Yazıdan öne çıkan bölümleri aktarıyoruz:

“Emmanuel Macron, beş yıl öncekinden daha zorlu bir mücadele sonunda, üst üste ikinci kez aşırı sağcı rakibi Marine Le Pen’e karşı galip geldi. Ama Le Pen yenilmiş gibi görünmüyordu. Seçim sonucunu kabul ettiğini açıkladığı konuşmasında, bugüne kadarki en iyi seçim performansı olan sonuçları “yankı getiren bir zafer” olarak övdü ve bu seçimin siyasi kariyerinin sonu olmayacağını öne sürdü. Taraftarlarına hitap ederken “bu yenilgide,” bir “umut ışığı” gördüğünü söyledi.

Böyle hissetmesi boşuna değil. Macron’un kesin zaferine rağmen, Le Pen eli boş gitmiyor. On yıldan biraz fazla bir süre içinde, partisi Ulusal Birlik’i (eski adıyla Ulusal Cephe) bir marjinal grup olmaktan çıkarıp Fransız siyasetinin en önemli oyuncularından birine dönüştürmeyi başardı. İki kez cumhurbaşkanlığı ikinci tur seçimine yükseldi.

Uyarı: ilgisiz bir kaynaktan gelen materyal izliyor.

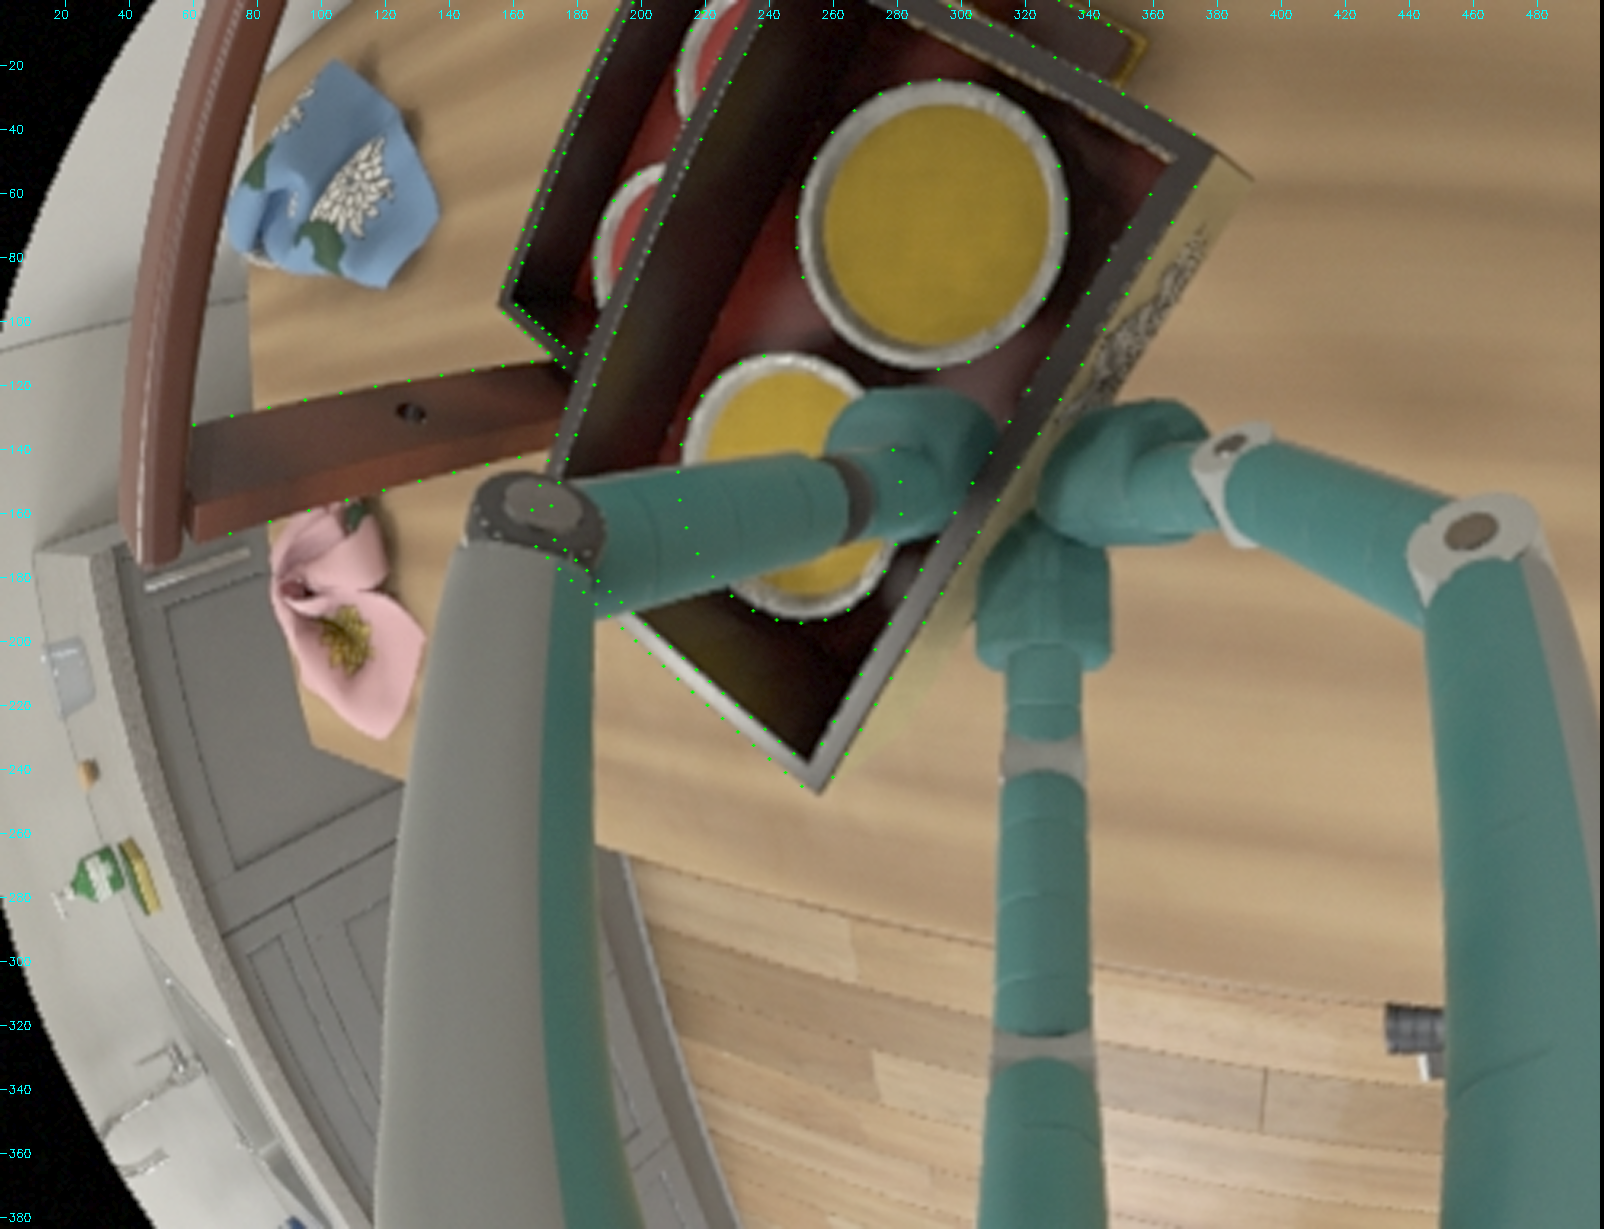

Ama belki de en önemlisi, İslam ve göçmenlik konusundaki aşırı sağ siyasetini normalleştirdi ve aralarında Macron’un da bulunduğu merkez siyasetçilerine kendi görüşlerini kabul ettirdi.

Bu geleneksel anlamda bir zafer değil, ama yenilgi de değil. Avrupa çapında popülist ve milliyetçi grupların kalıcı gücü, bu güçlerin amaçlarını gerçekleştirmek için mutlaka seçimleri kazanması gerekmediğini göstermişti. İngiltere’den Almanya’ya kadar, siyaseti kenardan etkileme ve hatta bazen işlerini merkezdeki partilere yaptırma konusunda yetenekli olduklarını kanıtladılar.

Partisini adım adım merkeze yaklaştırdı

Ana akım siyasette yer almak Le Pen’i değiştirmedi. Aşırı sağcı lider son birkaç yıldır partisinin imajını aşırı uçlarını yumuşatarak geçirdi. Partisinin adını değiştirdi, babasını partiden ihraç etti, ihraç etmeyi ve gündemini daha çok günlük geçim sıkıntılarına odaklamayı içeren bir siyasi detoks süreciyle genişletmeye çalışarak geçirdi (partinin milliyetçi ve İslamofobik görüşleri her zamanki gibi aşırı olmaya devam ediyor). Ayrıca, aşırı milliyetçi olarak kampanya yürüten aşırı sağcı televizyon ünlüsü Éric Zemmour ile karşılaştırıldığında, Le Pen bir zamanlar olduğundan daha ılımlı görünüyor.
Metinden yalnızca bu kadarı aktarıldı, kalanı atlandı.